Sementara keadaan ledakan masih belum jelas, Dryad Global mengatakan sangat mungkin ledakan itu berasal dari “aktivitas asimetris oleh militer Iran.”

Ketika Iran berusaha untuk menekan Amerika Serikat untuk mencabut sanksi, negara tersebut mungkin berusaha “untuk melakukan diplomasi yang kuat melalui cara-cara militer,” lapor Dryad. Iran tidak segera mengakui insiden tersebut.

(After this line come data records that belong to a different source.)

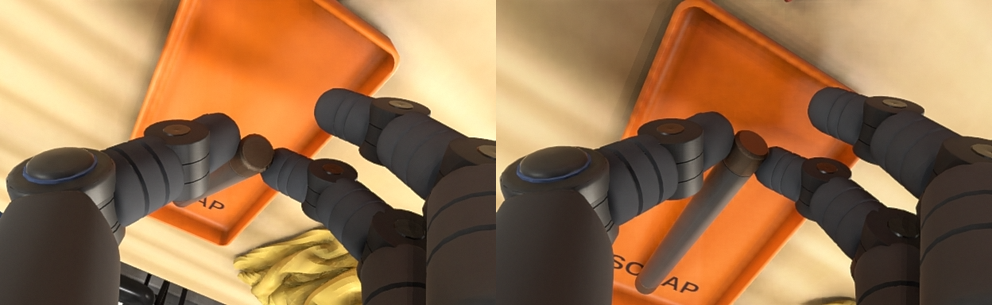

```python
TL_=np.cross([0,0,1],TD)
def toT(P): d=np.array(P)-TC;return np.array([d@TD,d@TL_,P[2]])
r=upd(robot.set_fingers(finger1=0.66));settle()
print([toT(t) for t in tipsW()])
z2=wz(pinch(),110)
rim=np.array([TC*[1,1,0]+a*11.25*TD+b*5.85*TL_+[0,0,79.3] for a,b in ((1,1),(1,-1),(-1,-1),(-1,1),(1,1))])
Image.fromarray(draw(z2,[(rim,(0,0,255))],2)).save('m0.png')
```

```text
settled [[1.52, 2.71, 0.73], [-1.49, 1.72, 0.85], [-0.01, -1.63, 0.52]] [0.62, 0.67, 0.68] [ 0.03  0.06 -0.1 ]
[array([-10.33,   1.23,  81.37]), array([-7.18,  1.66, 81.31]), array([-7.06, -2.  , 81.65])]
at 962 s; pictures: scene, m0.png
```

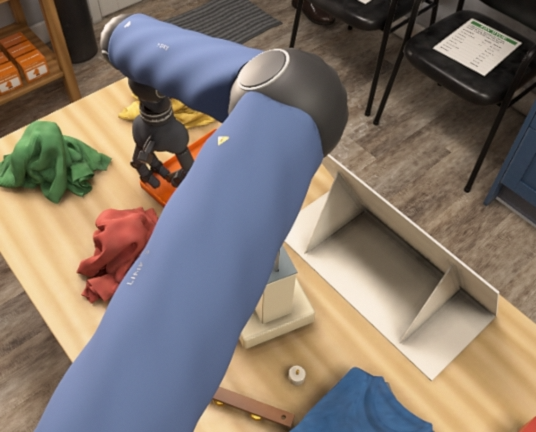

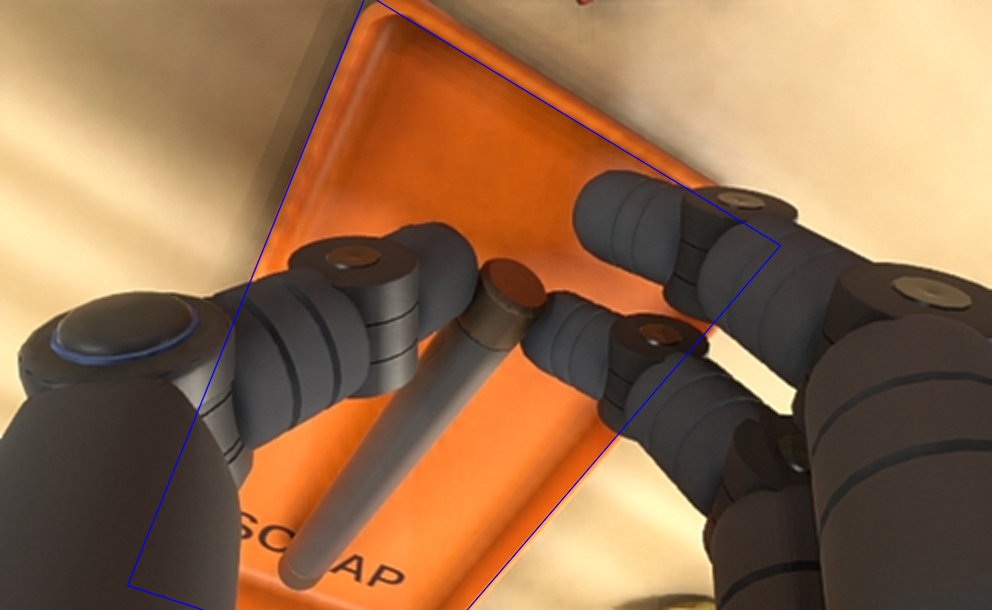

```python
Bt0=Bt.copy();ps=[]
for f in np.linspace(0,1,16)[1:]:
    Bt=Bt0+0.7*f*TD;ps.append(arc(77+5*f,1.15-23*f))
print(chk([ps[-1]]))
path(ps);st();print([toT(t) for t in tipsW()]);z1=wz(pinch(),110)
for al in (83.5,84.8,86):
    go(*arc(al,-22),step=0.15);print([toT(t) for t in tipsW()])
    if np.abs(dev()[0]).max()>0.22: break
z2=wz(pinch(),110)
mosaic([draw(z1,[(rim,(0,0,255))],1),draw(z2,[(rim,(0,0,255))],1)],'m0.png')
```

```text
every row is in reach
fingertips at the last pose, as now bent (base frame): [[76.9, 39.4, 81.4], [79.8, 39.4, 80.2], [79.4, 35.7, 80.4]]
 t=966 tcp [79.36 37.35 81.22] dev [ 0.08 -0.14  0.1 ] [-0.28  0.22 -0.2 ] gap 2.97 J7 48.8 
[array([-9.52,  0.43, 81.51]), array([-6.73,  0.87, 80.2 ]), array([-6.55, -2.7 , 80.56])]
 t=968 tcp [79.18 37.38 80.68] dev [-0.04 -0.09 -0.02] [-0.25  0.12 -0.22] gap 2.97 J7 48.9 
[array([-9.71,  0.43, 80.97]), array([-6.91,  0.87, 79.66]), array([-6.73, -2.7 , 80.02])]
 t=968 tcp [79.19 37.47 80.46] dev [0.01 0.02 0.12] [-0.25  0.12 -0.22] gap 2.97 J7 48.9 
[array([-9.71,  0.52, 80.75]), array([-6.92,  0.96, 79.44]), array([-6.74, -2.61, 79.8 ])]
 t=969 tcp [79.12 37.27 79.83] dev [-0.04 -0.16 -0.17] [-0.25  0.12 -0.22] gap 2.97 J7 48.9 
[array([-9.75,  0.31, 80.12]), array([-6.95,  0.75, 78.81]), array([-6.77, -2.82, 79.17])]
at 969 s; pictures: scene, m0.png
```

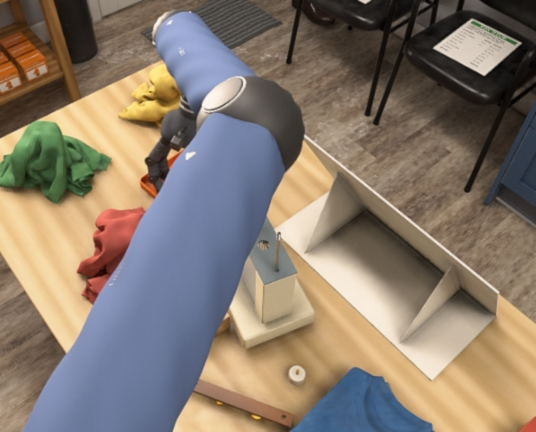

Ledakan pada hari Jumat mengingatkan pada musim panas 2019, ketika militer AS menyalahkan Iran atas dugaan serangan terhadap dua kapal tanker minyak di dekat Selat Hormuz, salah satu jalur pelayaran paling strategis di dunia. Pada bulan-bulan sebelumnya, AS telah mengaitkan serangkaian dugaan serangan ke Iran, termasuk penggunaan ranjau limpet – yang dirancang untuk dipasang secara magnetis ke lambung kapal – untuk melumpuhkan empat kapal tanker minyak di lepas pelabuhan Fujairah di dekat Emirat.